Originally posted by TwilightZone:
And how do you propose to do all these? Give us, the dimwits, your alternatives.
You call us dimwits just because we managed to counter your arguments? I'd say that's pretty pathetic on your part. If you lose an argument, then it wud be better to admit that you lost it. No point in calling people names- it just degrades your sense of maturity and how people view about u from now onwards.
And as for ministers' sky-high wages? I definately believe it's too high and bears too much of a burden to the taxpayers. In many other countries, it has been proved that public servants and govt ministers doesn't need to be paid US$1m onwards to be effective and efficient.
In fact, the opposite is always true- for two reasons.
1) Excessive money tends to tell people on both sides, two things: for the ordinary people, it means govt ministers, although how
inefficient and how
ineffective he can be, he's still able to make a lot more money than those who only work for less than peanuts.
From the govt. ministers' point of view, they will view it as a god-given right to get high wages for the so little stuff that they do. Inevitably, some if not all will believe they deserve it so much that they don't even want to consider a wage cut in times of recession and depressions. High wages also encourages inefficiency and ineffectiveness because it will make them believe that as long as a govt. scheme has only 10% effectiveness, it's better than nothing and therefore they still deserve the high pay- which is quite untrue.
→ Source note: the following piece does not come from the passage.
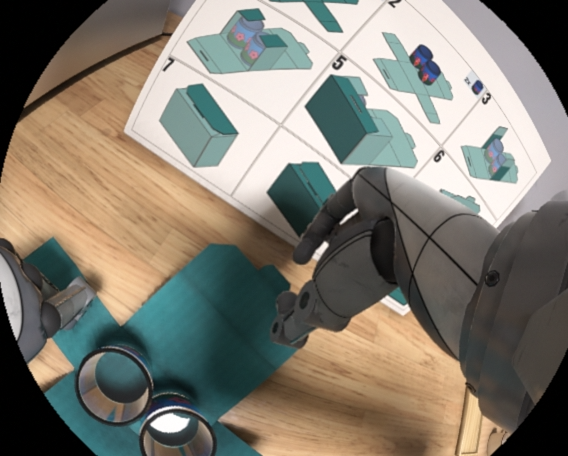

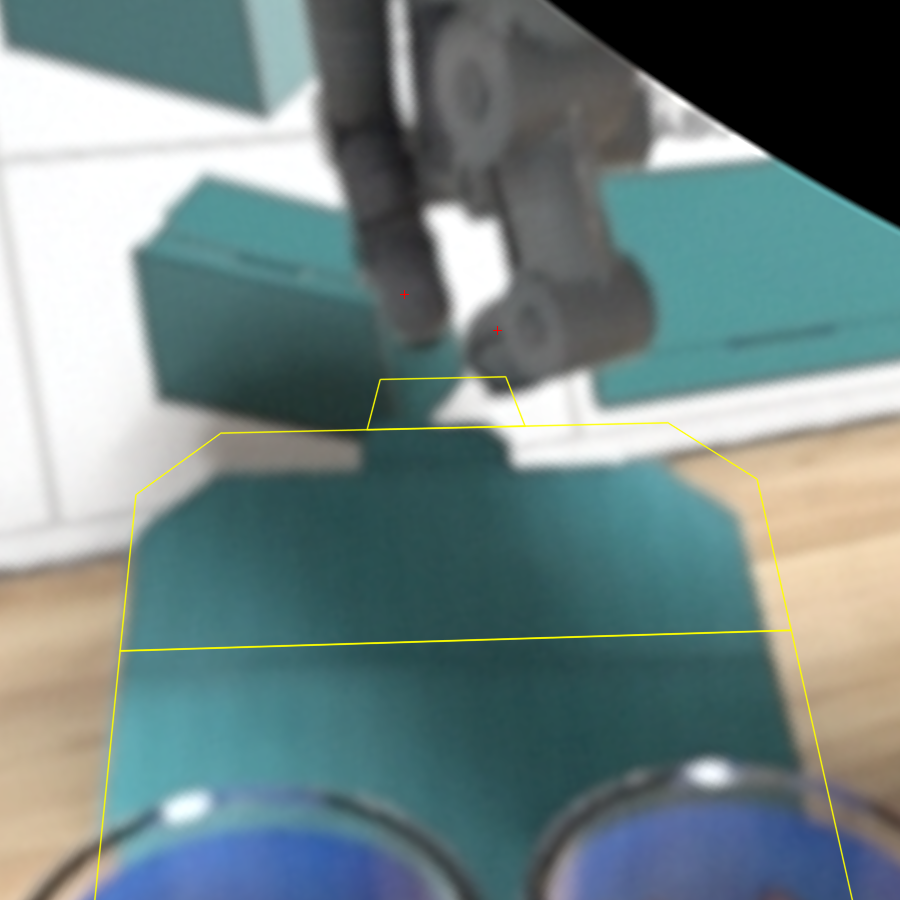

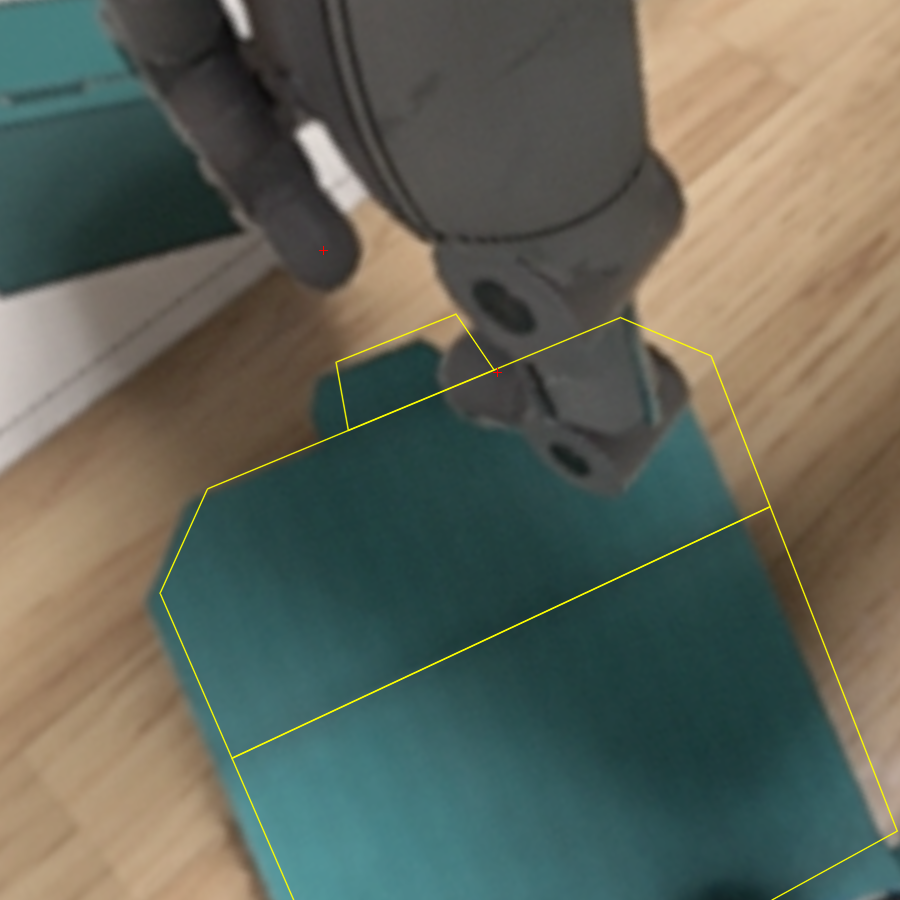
2) In public service, wages are always drawn on taxpayers' money annually, whether through direct income taxes or indirect taxes. Such as it is, it is different from the private sector- which the money comes from the spending of consumers, customers who either wants the product and/or the service.
So even though the taxpayers' money will amount to hundreds of millions of dollars, the amount of cash the private sector can draw annually is still much, much higher than the public sector. For example, Microsoft is a company that has billions of dollars of financial turnover annually. It's governed by corporate laws and guidances. It's also a public limited company, so if Bill Gates get paid by the billions, he deserves it.
On the other hand, public servants- being a employee of the public(due to the fact the public actually pays his salary through their tax contributions) cannot and shouldn't draw an extremely stupidly high salary at the expense of the people who pays his salary through taxes. Public sector servants and ministers should never ever peg their salary to the private sector because public sector servants serve the public- they do not serve the
shareholders.
They are being paid a good reasonable salary to serve the public- and to run the adminstration on behalf of the people. So if you give the reason on why PAP should peg their salaries to the private sector, I tell you that it's a huge financial burden on the general public.
Already the PAP ministers have demonstrated time and time again that most of them are incomptence and ineffective. And yet they continue to draw huge amounts of wages, in spite of their rubbish performances over the last 3 to 5 years. That creates resentment among the ordinary people and that only increases the bad blood between the people and the govt. It also increases the rich-poor gap in Singapore directly and indirectly and it also can affect the performance of the economy in an indirect but obvious manner too.
So my view is this, in order to get the government to be effective again, in order to get it to be more efficient, to get it to reduce the tons of red tape that it has created itself for its own benefit, we must recognize that govt. ministers are being overpaid, overfed till the point they have become as lazy as Garfield.
In fact make that a whole lot of Garfields.
Govt. sky high salaries must be reduced to a point that is comparable to those in UK, US or Australia- or even lower as our country is smaller and population, also smaller. In addition, the size of government must be reduced and layers of red tape massively reduced. A smaller government with a smaller civil service can be more effective and efficient as it draws less money to run it and also it just makes everyone(who has survived the downsizing of govt and civil service) work harder as they need to cover more ground.